O deputado Luis Miranda disse que avisou o ex-ministro da Saúde Eduardo Pazuello sobre a denúncia levada a Bolsonaro. “Expliquei para Pazuello de forma resumida… Aí ele olhou pra minha cara com uma cara de descontentamento e falou assim: ‘Luis, no duro, mas nessa semana, é certeza, eu vou ser exonerado. Eu tenho conhecimento de algumas coisas, tento coibir, mas, exatamente por eu não compactuar com determinadas situações, é que, assim, eu vou ser exonerado’.”

O parlamentar mostrou à CPI uma imagem de conversa com o irmão pelo celular, que menciona o suposto pedido de propina na Saúde. O diálogo ocorreu em 20 de março deste ano.

“Aquele rapaz que me procurou dizendo que tem vacina. Disse que não assinaram porque os caras cobraram dele propinas para assinar o contrato. Vou perguntar se ele tem provas”, disse o servidor público ao deputado.

A imagem mostra que, em seguida, Luís Ricardo relatou ter recebido “mais uma ligação” pedindo para acelerar o trâmite de importação da vacina. O telefonema partiu do coordenador dele, segundo o print da tela.

O governo fechou contrato para compra de 20 milhões de doses da Covaxin em 25 de fevereiro, por R$ 1,6 bilhão, quando tentava aumentar o portfólio de imunizantes e reduzir a dependência da Coronavac, que chegou a ser chamada por Bolsonaro de “vacina chinesa do João Doria”.

O deputado e o servidor disseram à CPI que Bolsonaro prometeu encaminhar os indícios de irregularidades à direção da PF. Miranda ainda afirmou que o presidente especulou ligação de um parlamentar com o caso.

“O presidente entendeu a gravidade. Olhando os meus olhos, ele falou: ‘Isso é grave’. Não me recordo do nome do parlamentar, mas ele até citou um nome pra mim, dizendo: ‘Isso é coisa de fulano’”, relatou Miranda.

Depois, em resposta à senadora Simone Tebet (MDB-MS), Miranda disse que Bolsonaro afirmou que as suspeitas sobre compra da vacina indiana Covaxin eram coisa do “Ricardo Barros (PP-PR)”, líder do governo na Câmara. “A senhora também sabe que foi o Ricardo Barros que o presidente falou. Eu não me sinto pressionado para falar, eu queria ter falado desde o primeiro momento, mas é porque vocês não sabem o que vou passar.”

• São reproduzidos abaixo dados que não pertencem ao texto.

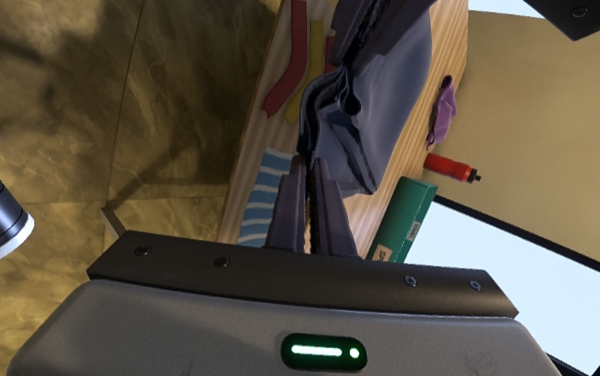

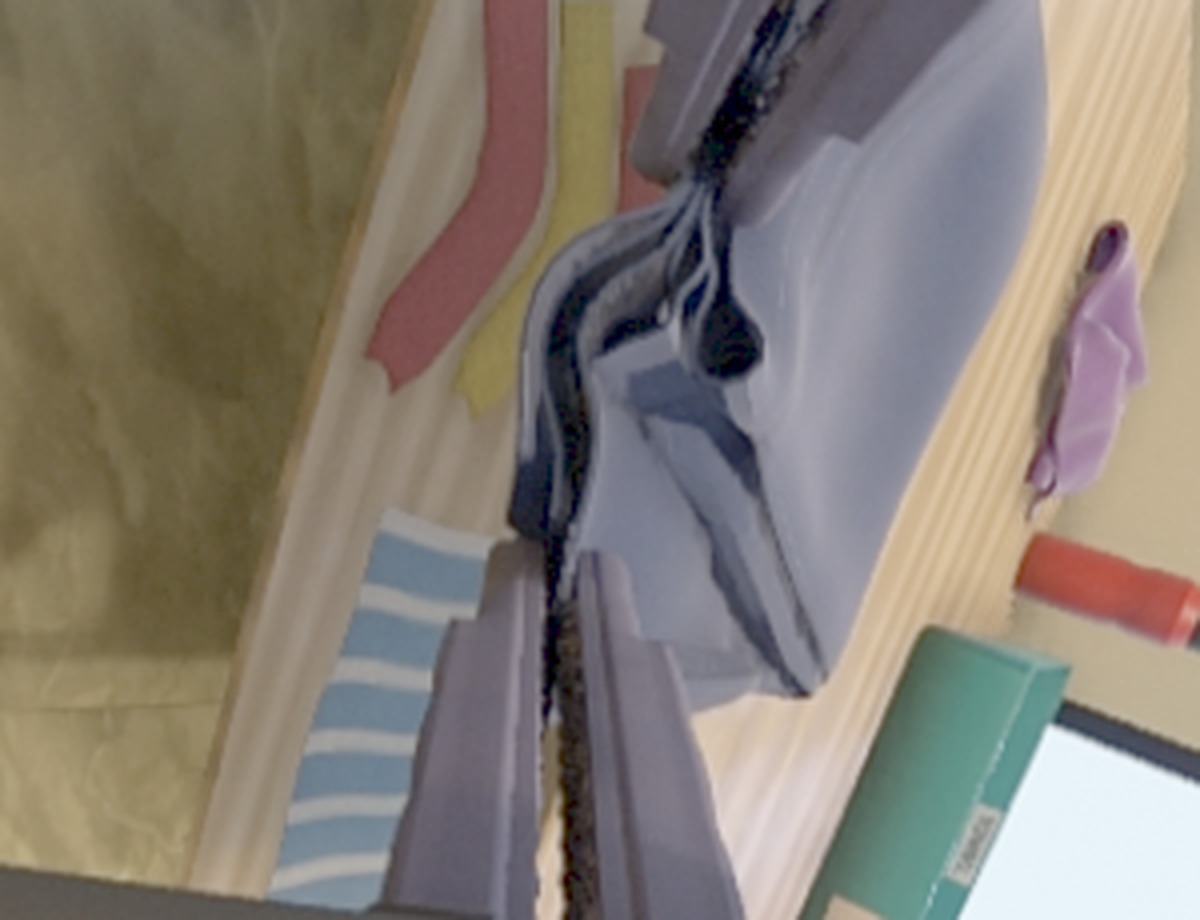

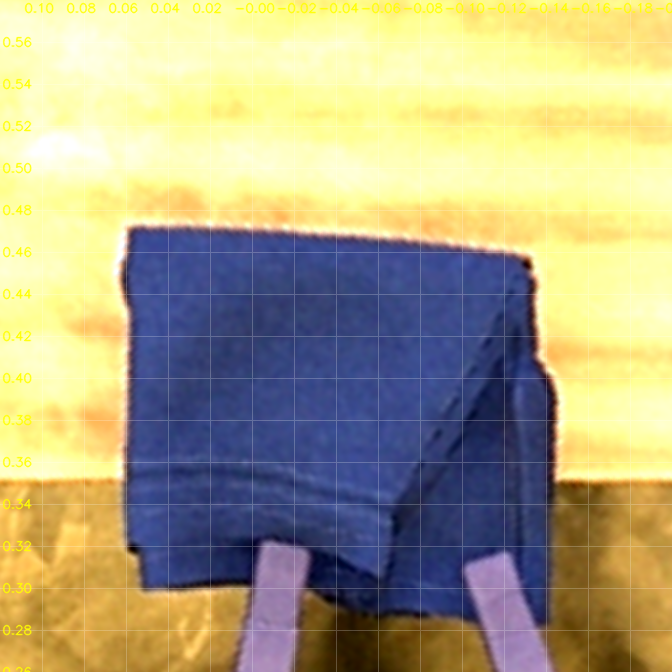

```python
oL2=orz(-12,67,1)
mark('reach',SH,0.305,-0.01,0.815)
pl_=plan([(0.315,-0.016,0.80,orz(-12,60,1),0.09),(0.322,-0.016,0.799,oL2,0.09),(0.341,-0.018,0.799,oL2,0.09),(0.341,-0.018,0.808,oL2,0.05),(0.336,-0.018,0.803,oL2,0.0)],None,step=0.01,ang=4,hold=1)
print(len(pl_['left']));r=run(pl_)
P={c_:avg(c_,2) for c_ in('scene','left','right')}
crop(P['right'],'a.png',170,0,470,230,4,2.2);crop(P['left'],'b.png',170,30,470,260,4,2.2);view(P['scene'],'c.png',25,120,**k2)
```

“Vocês sabem quem é, né? Sabem que ali é foda. Se eu mexo nisso aí, você já viu a merda que vai dar, né. Isso é fulano. Vocês sabem que é fulano”, disse Bolsonaro, segundo Miranda.

Erros

Luis Ricardo disse aos senadores que havia erros na documentação apresentada pela Precisa Medicamentos, representante da fabricante Bharat Biotech no Brasil. Segundo ele, a invoice (fatura) exigida pela Anvisa (Agência Nacional de Vigilância Sanitária) para liberar a importação estava no nome da Madison, empresa de Singapura, ligada à Bharat. O documento ainda citava pagamento antecipado de US$ 45 milhões pelas doses, que estariam próximas do fim da validade.

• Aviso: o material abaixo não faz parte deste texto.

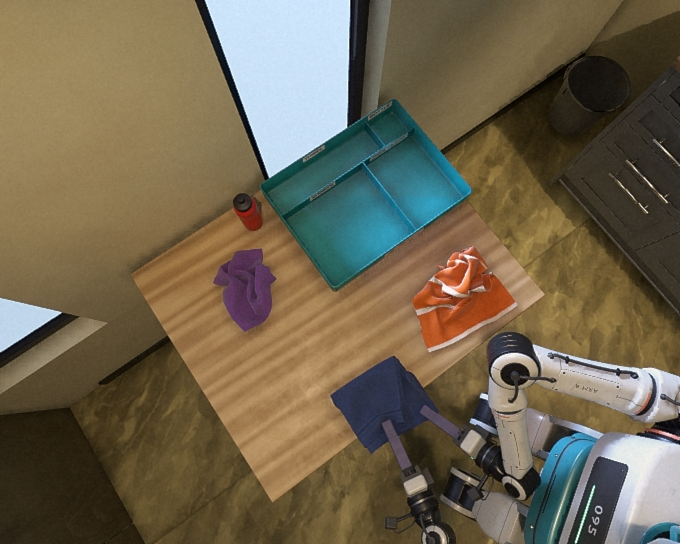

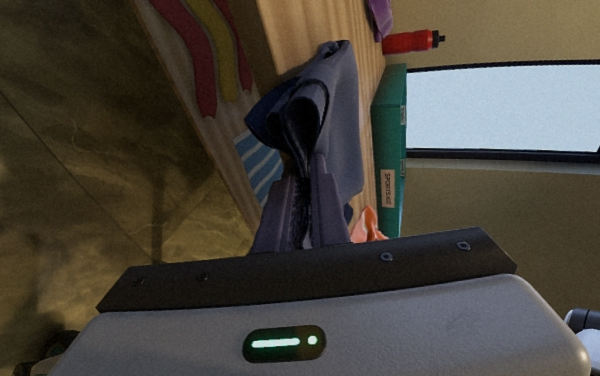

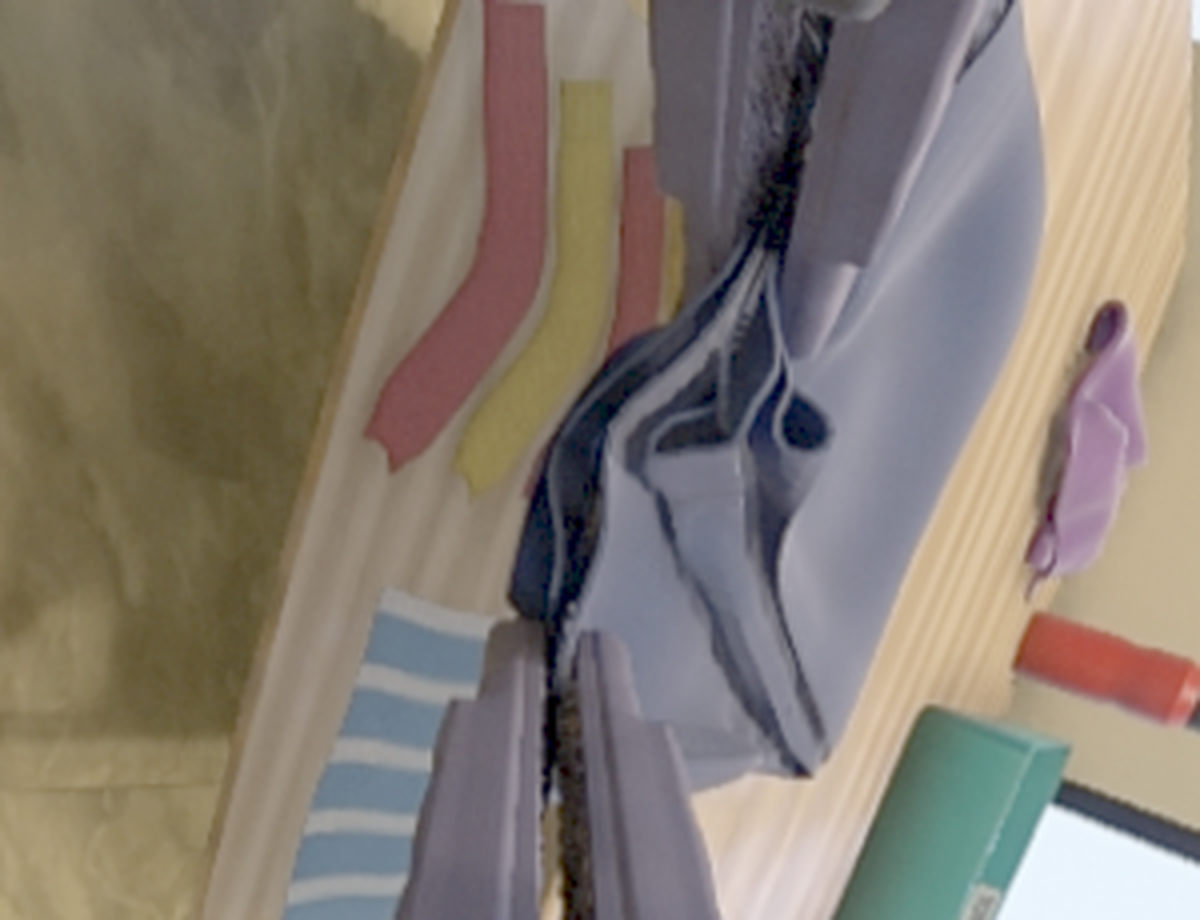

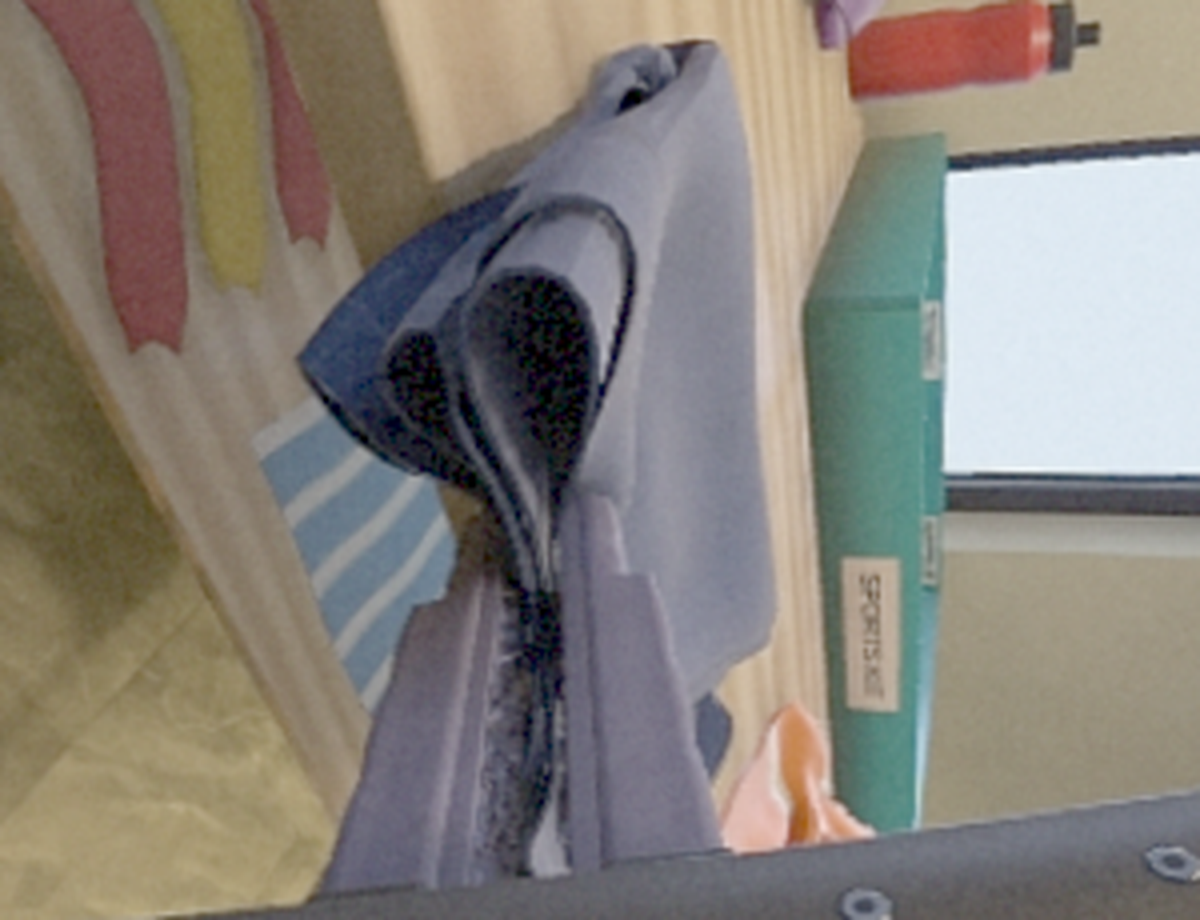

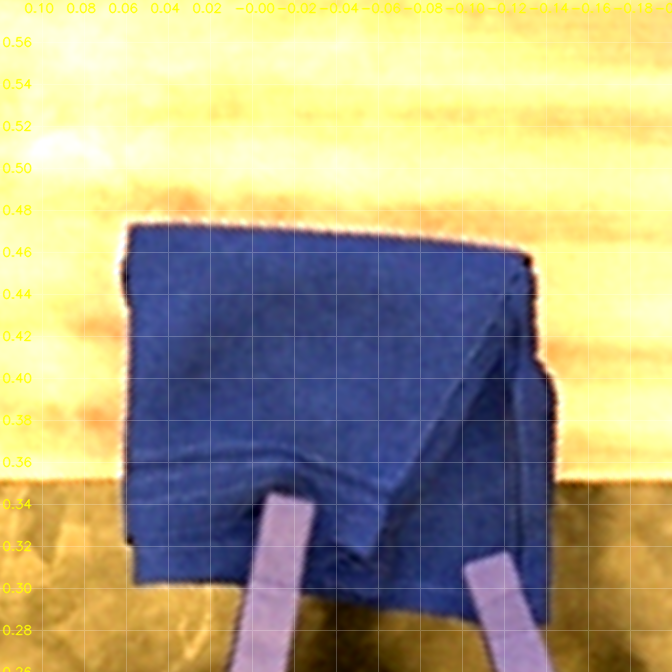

Estes dados eram diferentes do que havia sido registrado no contrato do governo federal com a Precisa, disse o servidor.

O documento com supostas falhas foi levada ao presidente Bolsonaro no dia 20, segundo os depoentes. Entre 23 e 24 de março, o papel foi retificado duas vezes pela Precisa, a pedido dos técnicos do ministério, e passou a registrar que o desembolso só ocorreria após a chegada das doses.

Luis Miranda disse que não quis assinar os papéis exigidos para a importação por causa das falhas. Segundo o servidor, a fiscal do contrato Regina Célia Silva Oliveira, servidora da Saúde, deu aval para o processo seguir, mesmo com dados divergentes.

O papel ainda estava no nome da Madison e tinha erro no volume de doses que embarcaria ao Brasil, segundo Luis Miranda. O presidente da CPI, Omar Aziz (PSD-AM), então, disse que a fiscal do contrato será convocada para depor.